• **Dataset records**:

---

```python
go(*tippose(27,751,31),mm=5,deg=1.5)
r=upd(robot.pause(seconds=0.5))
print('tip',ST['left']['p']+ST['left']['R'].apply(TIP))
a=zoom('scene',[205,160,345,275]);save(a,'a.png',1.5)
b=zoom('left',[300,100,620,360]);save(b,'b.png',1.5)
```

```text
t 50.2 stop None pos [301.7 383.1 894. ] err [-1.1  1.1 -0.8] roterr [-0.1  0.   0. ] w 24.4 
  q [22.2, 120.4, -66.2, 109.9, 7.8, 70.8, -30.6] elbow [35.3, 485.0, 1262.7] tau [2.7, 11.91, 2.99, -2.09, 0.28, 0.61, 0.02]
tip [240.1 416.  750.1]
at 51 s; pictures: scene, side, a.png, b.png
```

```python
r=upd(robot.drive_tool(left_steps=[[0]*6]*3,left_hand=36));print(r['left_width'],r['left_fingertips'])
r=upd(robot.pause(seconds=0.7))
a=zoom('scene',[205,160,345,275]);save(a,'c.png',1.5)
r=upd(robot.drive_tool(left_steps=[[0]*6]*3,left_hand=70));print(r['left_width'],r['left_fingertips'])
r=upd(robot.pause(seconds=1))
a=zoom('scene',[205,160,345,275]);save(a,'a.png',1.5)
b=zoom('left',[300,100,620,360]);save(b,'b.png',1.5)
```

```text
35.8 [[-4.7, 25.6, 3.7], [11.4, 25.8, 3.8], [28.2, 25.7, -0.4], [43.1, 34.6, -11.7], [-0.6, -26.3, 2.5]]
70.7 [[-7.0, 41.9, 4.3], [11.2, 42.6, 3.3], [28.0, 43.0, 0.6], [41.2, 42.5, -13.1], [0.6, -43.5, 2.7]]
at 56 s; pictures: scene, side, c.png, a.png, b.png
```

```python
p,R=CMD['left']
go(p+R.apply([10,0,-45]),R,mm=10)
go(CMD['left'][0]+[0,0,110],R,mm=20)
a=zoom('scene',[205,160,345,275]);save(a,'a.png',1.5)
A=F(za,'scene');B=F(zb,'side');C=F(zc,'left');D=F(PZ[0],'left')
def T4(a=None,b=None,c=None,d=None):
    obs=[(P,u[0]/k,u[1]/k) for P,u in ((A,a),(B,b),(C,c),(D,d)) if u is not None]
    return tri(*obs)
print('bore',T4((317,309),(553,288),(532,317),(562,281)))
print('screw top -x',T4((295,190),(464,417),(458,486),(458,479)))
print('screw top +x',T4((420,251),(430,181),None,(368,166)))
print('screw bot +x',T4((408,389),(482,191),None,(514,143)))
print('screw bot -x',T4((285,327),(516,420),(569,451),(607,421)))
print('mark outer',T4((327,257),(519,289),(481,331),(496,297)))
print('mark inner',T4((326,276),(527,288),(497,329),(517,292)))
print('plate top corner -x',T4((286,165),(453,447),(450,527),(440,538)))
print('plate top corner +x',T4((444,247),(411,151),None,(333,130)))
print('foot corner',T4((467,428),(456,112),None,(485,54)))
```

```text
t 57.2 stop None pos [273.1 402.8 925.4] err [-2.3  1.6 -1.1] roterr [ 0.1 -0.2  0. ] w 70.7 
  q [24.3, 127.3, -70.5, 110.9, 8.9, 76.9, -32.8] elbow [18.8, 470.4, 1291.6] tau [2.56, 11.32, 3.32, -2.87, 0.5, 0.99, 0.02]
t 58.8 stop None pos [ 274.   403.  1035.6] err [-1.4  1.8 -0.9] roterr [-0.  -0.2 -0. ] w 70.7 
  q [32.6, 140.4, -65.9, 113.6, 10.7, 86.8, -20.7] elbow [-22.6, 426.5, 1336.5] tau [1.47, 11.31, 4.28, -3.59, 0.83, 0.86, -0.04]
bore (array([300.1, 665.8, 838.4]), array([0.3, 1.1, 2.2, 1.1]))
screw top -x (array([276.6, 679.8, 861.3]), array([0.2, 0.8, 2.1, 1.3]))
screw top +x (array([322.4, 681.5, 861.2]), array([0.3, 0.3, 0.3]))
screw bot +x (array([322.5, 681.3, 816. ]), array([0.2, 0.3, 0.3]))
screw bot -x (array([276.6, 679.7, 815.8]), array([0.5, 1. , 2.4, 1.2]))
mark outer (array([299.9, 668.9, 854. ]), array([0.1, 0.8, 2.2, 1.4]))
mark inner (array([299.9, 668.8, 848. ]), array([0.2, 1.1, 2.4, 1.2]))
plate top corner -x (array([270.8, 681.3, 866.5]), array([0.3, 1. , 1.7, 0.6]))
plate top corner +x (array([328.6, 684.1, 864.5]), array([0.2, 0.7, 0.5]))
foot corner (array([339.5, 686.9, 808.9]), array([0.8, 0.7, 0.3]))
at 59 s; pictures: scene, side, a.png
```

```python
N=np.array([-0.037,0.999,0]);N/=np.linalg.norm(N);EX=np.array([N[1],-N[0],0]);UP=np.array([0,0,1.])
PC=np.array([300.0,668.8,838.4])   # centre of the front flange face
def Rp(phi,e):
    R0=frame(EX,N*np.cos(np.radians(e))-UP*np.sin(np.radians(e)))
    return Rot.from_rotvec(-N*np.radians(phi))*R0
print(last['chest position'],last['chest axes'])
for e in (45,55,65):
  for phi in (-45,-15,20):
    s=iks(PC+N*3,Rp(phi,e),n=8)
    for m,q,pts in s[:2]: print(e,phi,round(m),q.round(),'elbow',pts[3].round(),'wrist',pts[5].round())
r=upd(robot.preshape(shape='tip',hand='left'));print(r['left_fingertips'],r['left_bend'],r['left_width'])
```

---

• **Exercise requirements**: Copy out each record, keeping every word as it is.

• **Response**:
```python
go(*tippose(27,751,31),mm=5,deg=1.5)
r=upd(robot.pause(seconds=0.5))
print('tip',ST['left']['p']+ST['left']['R'].apply(TIP))
a=zoom('scene',[205,160,345,275]);save(a,'a.png',1.5)
b=zoom('left',[300,100,620,360]);save(b,'b.png',1.5)
```

```text
t 50.2 stop None pos [301.7 383.1 894. ] err [-1.1  1.1 -0.8] roterr [-0.1  0.   0. ] w 24.4 
  q [22.2, 120.4, -66.2, 109.9, 7.8, 70.8, -30.6] elbow [35.3, 485.0, 1262.7] tau [2.7, 11.91, 2.99, -2.09, 0.28, 0.61, 0.02]
tip [240.1 416.  750.1]
at 51 s; pictures: scene, side, a.png, b.png
```

```python
r=upd(robot.drive_tool(left_steps=[[0]*6]*3,left_hand=36));print(r['left_width'],r['left_fingertips'])
r=upd(robot.pause(seconds=0.7))
a=zoom('scene',[205,160,345,275]);save(a,'c.png',1.5)
r=upd(robot.drive_tool(left_steps=[[0]*6]*3,left_hand=70));print(r['left_width'],r['left_fingertips'])
r=upd(robot.pause(seconds=1))
a=zoom('scene',[205,160,345,275]);save(a,'a.png',1.5)
b=zoom('left',[300,100,620,360]);save(b,'b.png',1.5)
```

```text
35.8 [[-4.7, 25.6, 3.7], [11.4, 25.8, 3.8], [28.2, 25.7, -0.4], [43.1, 34.6, -11.7], [-0.6, -26.3, 2.5]]
70.7 [[-7.0, 41.9, 4.3], [11.2, 42.6, 3.3], [28.0, 43.0, 0.6], [41.2, 42.5, -13.1], [0.6, -43.5, 2.7]]
at 56 s; pictures: scene, side, c.png, a.png, b.png
```

```python
p,R=CMD['left']
go(p+R.apply([10,0,-45]),R,mm=10)
go(CMD['left'][0]+[0,0,110],R,mm=20)
a=zoom('scene',[205,160,345,275]);save(a,'a.png',1.5)
A=F(za,'scene');B=F(zb,'side');C=F(zc,'left');D=F(PZ[0],'left')
def T4(a=None,b=None,c=None,d=None):
    obs=[(P,u[0]/k,u[1]/k) for P,u in ((A,a),(B,b),(C,c),(D,d)) if u is not None]
    return tri(*obs)
print('bore',T4((317,309),(553,288),(532,317),(562,281)))
print('screw top -x',T4((295,190),(464,417),(458,486),(458,479)))
print('screw top +x',T4((420,251),(430,181),None,(368,166)))
print('screw bot +x',T4((408,389),(482,191),None,(514,143)))
print('screw bot -x',T4((285,327),(516,420),(569,451),(607,421)))
print('mark outer',T4((327,257),(519,289),(481,331),(496,297)))
print('mark inner',T4((326,276),(527,288),(497,329),(517,292)))
print('plate top corner -x',T4((286,165),(453,447),(450,527),(440,538)))
print('plate top corner +x',T4((444,247),(411,151),None,(333,130)))
print('foot corner',T4((467,428),(456,112),None,(485,54)))
```

```text
t 57.2 stop None pos [273.1 402.8 925.4] err [-2.3  1.6 -1.1] roterr [ 0.1 -0.2  0. ] w 70.7 
  q [24.3, 127.3, -70.5, 110.9, 8.9, 76.9, -32.8] elbow [18.8, 470.4, 1291.6] tau [2.56, 11.32, 3.32, -2.87, 0.5, 0.99, 0.02]
t 58.8 stop None pos [ 274.   403.  1035.6] err [-1.4  1.8 -0.9] roterr [-0.  -0.2 -0. ] w 70.7 
  q [32.6, 140.4, -65.9, 113.6, 10.7, 86.8, -20.7] elbow [-22.6, 426.5, 1336.5] tau [1.47, 11.31, 4.28, -3.59, 0.83, 0.86, -0.04]
bore (array([300.1, 665.8, 838.4]), array([0.3, 1.1, 2.2, 1.1]))
screw top -x (array([276.6, 679.8, 861.3]), array([0.2, 0.8, 2.1, 1.3]))
screw top +x (array([322.4, 681.5, 861.2]), array([0.3, 0.3, 0.3]))
screw bot +x (array([322.5, 681.3, 816. ]), array([0.2, 0.3, 0.3]))
screw bot -x (array([276.6, 679.7, 815.8]), array([0.5, 1. , 2.4, 1.2]))
mark outer (array([299.9, 668.9, 854. ]), array([0.1, 0.8, 2.2, 1.4]))
mark inner (array([299.9, 668.8, 848. ]), array([0.2, 1.1, 2.4, 1.2]))
plate top corner -x (array([270.8, 681.3, 866.5]), array([0.3, 1. , 1.7, 0.6]))
plate top corner +x (array([328.6, 684.1, 864.5]), array([0.2, 0.7, 0.5]))
foot corner (array([339.5, 686.9, 808.9]), array([0.8, 0.7, 0.3]))
at 59 s; pictures: scene, side, a.png
```

```python
N=np.array([-0.037,0.999,0]);N/=np.linalg.norm(N);EX=np.array([N[1],-N[0],0]);UP=np.array([0,0,1.])
PC=np.array([300.0,668.8,838.4])   # centre of the front flange face
def Rp(phi,e):
    R0=frame(EX,N*np.cos(np.radians(e))-UP*np.sin(np.radians(e)))
    return Rot.from_rotvec(-N*np.radians(phi))*R0
print(last['chest position'],last['chest axes'])
for e in (45,55,65):
  for phi in (-45,-15,20):
    s=iks(PC+N*3,Rp(phi,e),n=8)
    for m,q,pts in s[:2]: print(e,phi,round(m),q.round(),'elbow',pts[3].round(),'wrist',pts[5].round())
r=upd(robot.preshape(shape='tip',hand='left'));print(r['left_fingertips'],r['left_bend'],r['left_width'])
```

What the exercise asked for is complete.